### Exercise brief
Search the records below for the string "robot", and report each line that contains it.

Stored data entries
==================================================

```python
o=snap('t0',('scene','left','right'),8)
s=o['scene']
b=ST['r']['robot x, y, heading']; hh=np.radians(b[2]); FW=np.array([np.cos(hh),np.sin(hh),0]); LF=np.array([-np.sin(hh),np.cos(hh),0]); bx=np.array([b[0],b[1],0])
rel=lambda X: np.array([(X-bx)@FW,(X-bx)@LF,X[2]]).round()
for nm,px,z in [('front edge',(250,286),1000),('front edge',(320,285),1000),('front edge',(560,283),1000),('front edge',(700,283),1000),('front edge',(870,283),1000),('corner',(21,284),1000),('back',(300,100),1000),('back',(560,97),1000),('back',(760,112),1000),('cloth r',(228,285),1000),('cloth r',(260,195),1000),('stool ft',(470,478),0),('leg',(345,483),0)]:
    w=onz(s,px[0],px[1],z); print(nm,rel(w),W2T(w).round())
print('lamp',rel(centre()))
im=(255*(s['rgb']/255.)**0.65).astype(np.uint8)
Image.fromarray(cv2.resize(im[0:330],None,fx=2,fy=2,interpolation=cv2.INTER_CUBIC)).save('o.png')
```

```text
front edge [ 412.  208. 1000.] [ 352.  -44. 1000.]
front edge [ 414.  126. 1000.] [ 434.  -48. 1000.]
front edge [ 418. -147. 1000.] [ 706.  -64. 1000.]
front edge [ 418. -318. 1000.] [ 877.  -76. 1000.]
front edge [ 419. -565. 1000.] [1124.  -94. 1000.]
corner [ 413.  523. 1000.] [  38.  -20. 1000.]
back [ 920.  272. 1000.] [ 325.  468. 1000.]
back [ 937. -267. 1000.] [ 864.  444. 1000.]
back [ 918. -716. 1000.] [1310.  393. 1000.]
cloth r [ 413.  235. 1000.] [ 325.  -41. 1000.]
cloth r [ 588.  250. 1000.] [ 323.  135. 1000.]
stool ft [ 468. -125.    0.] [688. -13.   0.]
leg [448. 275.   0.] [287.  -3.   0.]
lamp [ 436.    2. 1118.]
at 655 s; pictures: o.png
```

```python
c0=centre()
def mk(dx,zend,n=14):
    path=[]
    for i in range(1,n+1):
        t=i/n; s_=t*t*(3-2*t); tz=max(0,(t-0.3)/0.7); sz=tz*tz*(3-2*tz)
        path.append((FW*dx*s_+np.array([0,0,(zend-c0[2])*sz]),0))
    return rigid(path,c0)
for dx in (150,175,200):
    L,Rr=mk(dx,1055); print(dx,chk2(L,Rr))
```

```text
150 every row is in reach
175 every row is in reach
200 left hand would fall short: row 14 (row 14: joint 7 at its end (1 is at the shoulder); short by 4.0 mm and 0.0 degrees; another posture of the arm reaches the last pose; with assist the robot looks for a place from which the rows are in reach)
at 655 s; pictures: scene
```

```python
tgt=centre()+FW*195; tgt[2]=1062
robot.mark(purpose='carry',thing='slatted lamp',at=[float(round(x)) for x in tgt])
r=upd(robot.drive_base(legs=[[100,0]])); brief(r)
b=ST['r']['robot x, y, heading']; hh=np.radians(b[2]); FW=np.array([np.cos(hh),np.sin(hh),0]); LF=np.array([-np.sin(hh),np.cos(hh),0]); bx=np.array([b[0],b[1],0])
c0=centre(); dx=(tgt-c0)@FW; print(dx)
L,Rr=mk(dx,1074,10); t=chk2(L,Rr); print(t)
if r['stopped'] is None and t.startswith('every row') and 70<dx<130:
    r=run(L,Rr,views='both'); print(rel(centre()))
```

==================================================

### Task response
b=ST['r']['robot x, y, heading']; hh=np.radians(b[2]); FW=np.array([np.cos(hh),np.sin(hh),0]); LF=np.array([-np.sin(hh),np.cos(hh),0]); bx=np.array([b[0],b[1],0])
200 left hand would fall short: row 14 (row 14: joint 7 at its end (1 is at the shoulder); short by 4.0 mm and 0.0 degrees; another posture of the arm reaches the last pose; with assist the robot looks for a place from which the rows are in reach)
robot.mark(purpose='carry',thing='slatted lamp',at=[float(round(x)) for x in tgt])
r=upd(robot.drive_base(legs=[[100,0]])); brief(r)
b=ST['r']['robot x, y, heading']; hh=np.radians(b[2]); FW=np.array([np.cos(hh),np.sin(hh),0]); LF=np.array([-np.sin(hh),np.cos(hh),0]); bx=np.array([b[0],b[1],0])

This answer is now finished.